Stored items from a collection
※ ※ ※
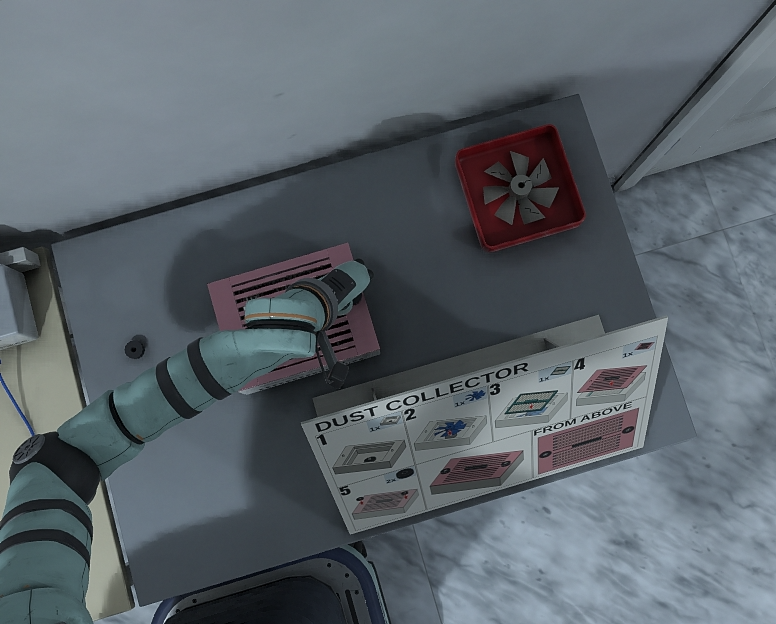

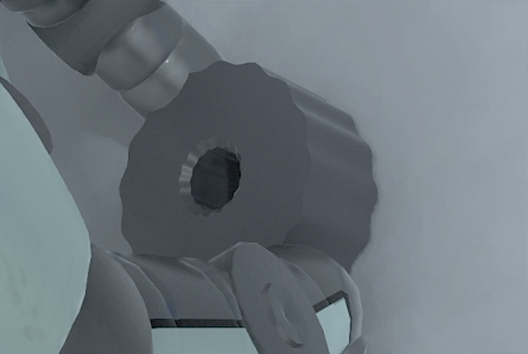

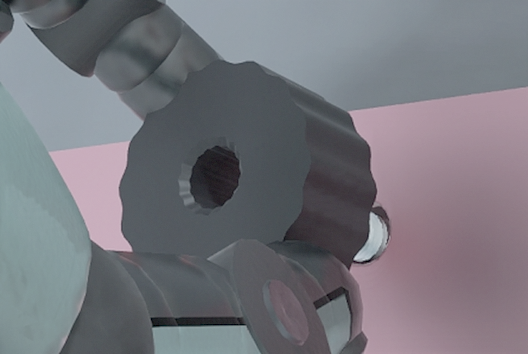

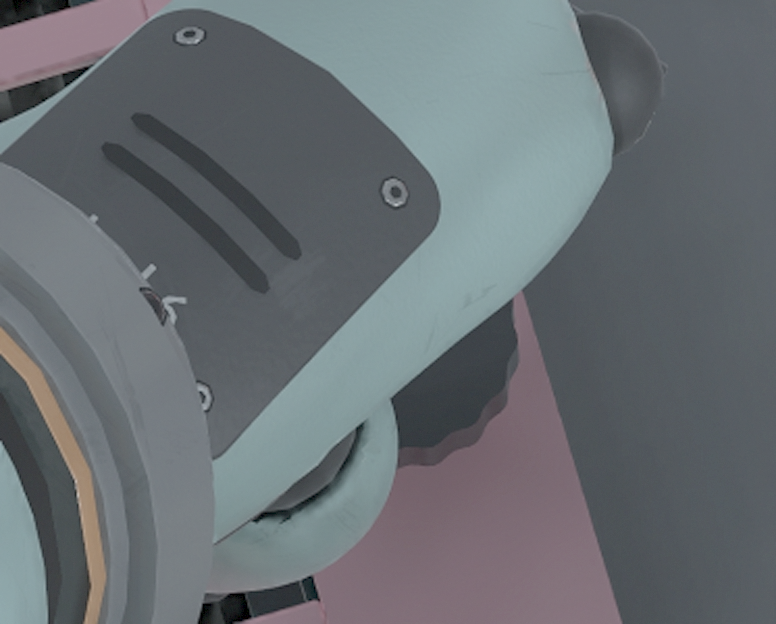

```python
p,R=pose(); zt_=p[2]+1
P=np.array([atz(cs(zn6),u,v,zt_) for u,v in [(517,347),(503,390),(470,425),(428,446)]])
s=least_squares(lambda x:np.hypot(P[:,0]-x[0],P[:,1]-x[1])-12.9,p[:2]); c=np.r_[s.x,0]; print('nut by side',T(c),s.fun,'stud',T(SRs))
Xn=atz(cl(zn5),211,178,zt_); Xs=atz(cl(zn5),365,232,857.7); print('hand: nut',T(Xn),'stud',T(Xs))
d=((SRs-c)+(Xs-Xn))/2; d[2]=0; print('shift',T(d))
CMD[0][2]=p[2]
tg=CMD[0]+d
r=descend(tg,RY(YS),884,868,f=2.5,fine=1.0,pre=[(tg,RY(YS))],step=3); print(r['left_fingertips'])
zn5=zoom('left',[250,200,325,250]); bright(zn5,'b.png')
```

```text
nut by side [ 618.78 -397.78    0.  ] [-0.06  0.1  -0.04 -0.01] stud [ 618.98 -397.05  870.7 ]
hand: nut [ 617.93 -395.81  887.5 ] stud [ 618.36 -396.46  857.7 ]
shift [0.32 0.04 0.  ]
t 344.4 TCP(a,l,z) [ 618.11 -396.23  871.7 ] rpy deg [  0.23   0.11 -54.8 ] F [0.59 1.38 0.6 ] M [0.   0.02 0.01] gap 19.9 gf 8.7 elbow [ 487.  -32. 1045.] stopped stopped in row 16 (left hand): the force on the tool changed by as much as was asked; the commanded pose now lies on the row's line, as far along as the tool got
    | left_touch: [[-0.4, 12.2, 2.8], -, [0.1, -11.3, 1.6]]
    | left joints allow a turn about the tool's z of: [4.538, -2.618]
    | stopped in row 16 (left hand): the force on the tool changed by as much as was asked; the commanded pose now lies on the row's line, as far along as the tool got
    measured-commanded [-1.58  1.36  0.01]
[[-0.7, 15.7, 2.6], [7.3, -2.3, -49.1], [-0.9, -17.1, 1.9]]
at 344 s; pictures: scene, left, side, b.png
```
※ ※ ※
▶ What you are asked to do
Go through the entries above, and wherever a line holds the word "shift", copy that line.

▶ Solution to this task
d=((SRs-c)+(Xs-Xn))/2; d[2]=0; print('shift',T(d))
shift [0.32 0.04 0.  ]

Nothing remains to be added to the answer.